Pick with a reentrant
In one aspect of the invention, a pick adapted to degrade man-made or natural formations has a steel body comprising a shank adapted for attachment to a driving mechanism. The pick also has a leading edge opposite the shank which has an inside edge. A bore is disposed in the steel body proximate the inside edge. A cemented metal carbide core is press fit into the bore. A reentrant is formed at least partially in the bore.
Efficient degradation of materials is important to a variety of industries including the pavement, mining, and excavation industries. In the pavement industry, pavement may be degraded using attack tools, and in the mining industry, attack tools may be used to break minerals and rocks. Attack tools may also be used when excavating large amounts of hard materials. In pavement milling, often, a drum supporting an array of picks may rotate such that the picks engage a paved surface causing it to break up.
U.S. Pat. No. 6,733,087 to Hall et al., which is herein incorporated by reference for all that it contains, discloses an attack tool for working natural and man-made materials that is made up of one or more segments, including a steel alloy base segment, an intermediate carbide wear protector segment, and a penetrator segment comprising a carbide substrate that is coated with a superhard material. The segments are joined at continuously curved interfacial surfaces that may be interrupted by grooves, ridges, protrusions, and posts. At least a portion of the curved surfaces vary from one another at about their apex in order to accommodate ease of manufacturing and to concentrate the bonding material in a region of greatest variance. The carbide used for the penetrator and the wear protector may have a cobalt binder, or it may be binderless. It may also be produced by the rapid omnidirectional compaction method as a means of controlling grain growth of the fine cobalt particles. The pats are brazed together in such a manner that the grain size of the carbide is not substantially altered. The superhard coating may consist of diamond, polycrystalline diamond, cubic boron nitride, binderless carbide, or combinations thereof.

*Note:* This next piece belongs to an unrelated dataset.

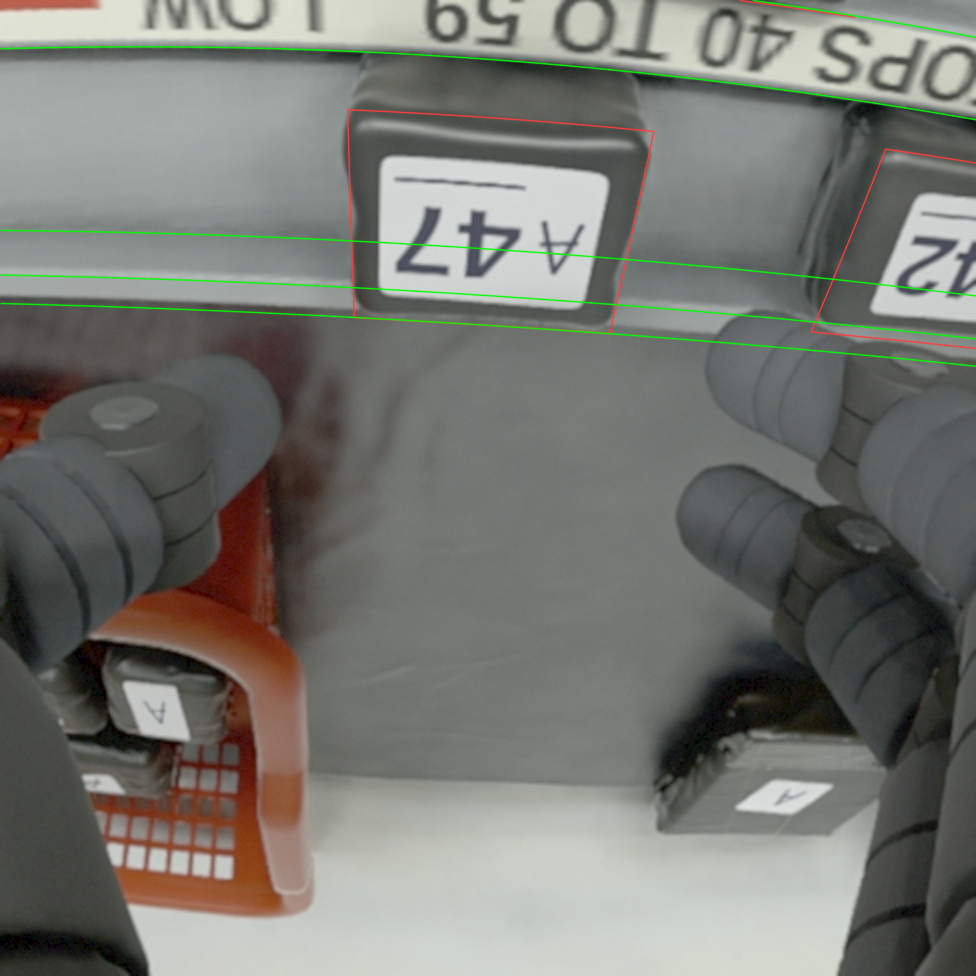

BRIEF SUMMARY OF THE INVENTIONIn one aspect of the invention, a pick adapted to degrade man-made or natural formations has a steel body comprising a shank adapted for attachment to a driving mechanism. The pick also has a leading edge opposite the shank which has an inside edge. A bore is disposed in the steel body proximate the inside edge. A cemented metal carbide core is press fit into the bore. A reentrant is at least partially formed in the bore. In some embodiments, the reentrant joins the leading edge and the bore. In other embodiments, the reentrant is formed in proximate a base of the bore.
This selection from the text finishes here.